На моих глазах Москва провожала Марию Ильиничну Ульянову, сестру и друга Владимира Ильича. На моих глазах Москва встречала полярников, шла навстречу детям героической Испании, принимала трудовой первомайский и физкультурный молодежный парады. На моих глазах Москва наградила участников строительства канала Москва – Волга.
На моих глазах Москва расправилась с изменой.
Великая Москва, сердце великой страны! Как я счастлива, что я здесь! И как великолепно сознание, что столько пройдено и что все – впереди! В моих руках [в журнале опечатка: в рудах. – В. Ш.] мой сегодняшний день, в моих руках – мое завтра, и еще много-много-много, бесконечно много радостных «завтра»…» Эссе кончалось стихами:
Я другой такой страны не знаю, Где так вольно дышит человек…Сегодня, когда мы знаем «завтра» и «послезавтра» Ариадны Эфрон, ее эссе звучит особенно трагично.
И вдруг – гром среди ясного неба – в газетах появились сообщения, что евразиец Сергей Эфрон причастен к убийству советского чекиста-невозвращенца Игнатия Рейсса.

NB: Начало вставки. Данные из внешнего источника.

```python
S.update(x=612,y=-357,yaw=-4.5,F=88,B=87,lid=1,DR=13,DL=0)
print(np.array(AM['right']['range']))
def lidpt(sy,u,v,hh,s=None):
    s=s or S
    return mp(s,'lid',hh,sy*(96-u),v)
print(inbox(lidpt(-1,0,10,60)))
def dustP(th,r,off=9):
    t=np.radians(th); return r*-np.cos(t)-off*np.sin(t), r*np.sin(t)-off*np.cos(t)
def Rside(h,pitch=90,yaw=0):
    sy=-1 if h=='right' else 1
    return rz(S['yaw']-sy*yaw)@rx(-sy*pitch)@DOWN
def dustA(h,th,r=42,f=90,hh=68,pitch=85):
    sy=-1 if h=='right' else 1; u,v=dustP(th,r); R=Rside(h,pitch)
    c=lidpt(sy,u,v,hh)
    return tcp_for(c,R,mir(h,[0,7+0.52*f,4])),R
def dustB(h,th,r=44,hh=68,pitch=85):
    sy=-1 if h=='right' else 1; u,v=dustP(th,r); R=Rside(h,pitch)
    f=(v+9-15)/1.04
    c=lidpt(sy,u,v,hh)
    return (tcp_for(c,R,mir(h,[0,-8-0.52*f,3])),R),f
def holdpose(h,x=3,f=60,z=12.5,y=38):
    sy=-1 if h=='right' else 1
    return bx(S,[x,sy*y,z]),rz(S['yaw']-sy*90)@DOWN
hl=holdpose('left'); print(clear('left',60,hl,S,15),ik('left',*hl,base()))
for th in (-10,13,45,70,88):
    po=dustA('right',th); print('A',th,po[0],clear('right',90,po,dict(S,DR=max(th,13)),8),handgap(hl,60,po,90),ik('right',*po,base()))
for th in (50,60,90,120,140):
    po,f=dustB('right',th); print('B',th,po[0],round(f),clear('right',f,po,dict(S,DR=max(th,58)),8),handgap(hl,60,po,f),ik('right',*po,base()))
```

Теперь мы знаем, что он руководил выслеживанием Рейсса, как за год до этого руководил слежкой за Львом Седовым – сыном Л. Троцкого. Убийство Рейсса произошло в Швейцарии в ночь с 4 на 5 сентября 1937 года. Идя по следу убийц, швейцарская полиция обратилась за помощью к французской. Нити вели к Союзу друзей Советской родины и, в частности, к Эфрону. Открылось также, что Союз – и он лично – вербовал среди эмигрантов добровольцев для отправки в Испанию в Интербригаду. Это было запрещено французским правительством; еще 17 февраля М. Н. Лебедева писала: «Запрещено добровольчество, и сейчас последние русские волонтеры уезжают в спешном порядке...» Тем не менее «возвращенцы» тайно продолжали вербовку. Эфрона допрашивали в парижской полиции; он не мог не понимать, чем это ему грозит.